Les atrocités caractérisent toujours notre monde mais dans le même temps, certaines ont pu être évitées. Le Secrétaire général a mis en place un cadre pour la mise en œuvre de cet « engagement solennel » et l’a appuyé sur trois piliers qui se renforcent mutuellement dont le premier concerne la responsabilité de chaque État de protéger les populations contre les crimes énoncés et les incitations à les commettre. Si nous avons déjà une « boîte à outils » à l’efficacité avérée, il nous faut maintenant, a estimé le Président, mieux comprendre les mesures qui se révèleront les plus efficaces. Les deuxième et troisième piliers stipulent qu’il incombe à la communauté internationale d’encourager et d’aider les États à s’acquitter de leur responsabilité; et de mettre en œuvre les moyens diplomatiques, humanitaires et autres de protéger les populations. Si un État n’assure manifestement pas la protection de ses populations, la communauté internationale doit être prête à mener une action collective, conformément à la Charte des Nations Unies.

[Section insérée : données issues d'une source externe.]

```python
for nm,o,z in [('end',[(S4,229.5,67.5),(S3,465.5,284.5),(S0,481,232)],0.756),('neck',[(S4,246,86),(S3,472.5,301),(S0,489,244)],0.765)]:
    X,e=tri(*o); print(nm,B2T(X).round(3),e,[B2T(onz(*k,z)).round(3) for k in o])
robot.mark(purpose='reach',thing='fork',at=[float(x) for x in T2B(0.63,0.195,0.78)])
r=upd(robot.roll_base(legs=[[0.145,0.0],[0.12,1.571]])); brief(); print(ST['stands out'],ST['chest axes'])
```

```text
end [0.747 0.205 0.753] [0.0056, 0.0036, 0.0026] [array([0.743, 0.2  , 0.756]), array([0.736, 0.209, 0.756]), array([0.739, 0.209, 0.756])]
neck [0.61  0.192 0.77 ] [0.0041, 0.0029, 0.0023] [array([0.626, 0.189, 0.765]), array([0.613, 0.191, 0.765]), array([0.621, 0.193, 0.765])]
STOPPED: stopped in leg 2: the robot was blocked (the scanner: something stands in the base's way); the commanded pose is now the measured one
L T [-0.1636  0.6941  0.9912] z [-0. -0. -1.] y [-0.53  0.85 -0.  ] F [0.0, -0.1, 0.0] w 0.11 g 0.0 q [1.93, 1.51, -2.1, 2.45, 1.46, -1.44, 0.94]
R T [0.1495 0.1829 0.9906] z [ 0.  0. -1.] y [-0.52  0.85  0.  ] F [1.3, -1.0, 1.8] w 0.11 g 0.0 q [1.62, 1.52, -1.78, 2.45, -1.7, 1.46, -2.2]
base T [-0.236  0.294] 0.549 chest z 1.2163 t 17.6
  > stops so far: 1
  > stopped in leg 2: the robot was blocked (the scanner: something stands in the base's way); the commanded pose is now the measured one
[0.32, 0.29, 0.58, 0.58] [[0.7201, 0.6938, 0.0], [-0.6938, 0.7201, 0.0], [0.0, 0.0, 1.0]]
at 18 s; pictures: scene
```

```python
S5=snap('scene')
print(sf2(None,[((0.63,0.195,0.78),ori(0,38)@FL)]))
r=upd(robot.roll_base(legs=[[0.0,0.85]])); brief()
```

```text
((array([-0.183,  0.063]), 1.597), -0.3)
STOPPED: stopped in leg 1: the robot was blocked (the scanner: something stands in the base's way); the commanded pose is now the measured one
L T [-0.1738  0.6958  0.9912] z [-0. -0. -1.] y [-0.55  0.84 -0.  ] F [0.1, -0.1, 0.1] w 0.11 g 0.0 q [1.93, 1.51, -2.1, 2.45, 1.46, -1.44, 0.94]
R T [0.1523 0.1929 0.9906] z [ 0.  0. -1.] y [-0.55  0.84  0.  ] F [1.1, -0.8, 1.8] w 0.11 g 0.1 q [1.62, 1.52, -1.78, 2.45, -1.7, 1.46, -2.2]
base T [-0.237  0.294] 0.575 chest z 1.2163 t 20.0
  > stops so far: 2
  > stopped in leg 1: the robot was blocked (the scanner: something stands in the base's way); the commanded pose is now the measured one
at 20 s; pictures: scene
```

Ces piliers ne sont pas des concepts abstraits, a insisté le Président de l’Assemblée générale. L’expérience a montré qu’une réponse décisive et prise à temps est essentielle à la protection des civils. Le choix n’est pas entre l’inaction et la force car les armes ne peuvent faire une réelle différence. Dans la « boîte à outils », a décrit le Président de l’Assemblée générale, il y a la médiation, la diplomatie préventive, les missions d’établissements des faits, les envoyés et les rapporteurs spéciaux, la saisine de la Cour pénale internationale, les sanctions ciblées et les résolutions de l’Assemblée générale et du Conseil des droits de l’homme. Nous devons affiner ces outils et mieux comprendre leur impact.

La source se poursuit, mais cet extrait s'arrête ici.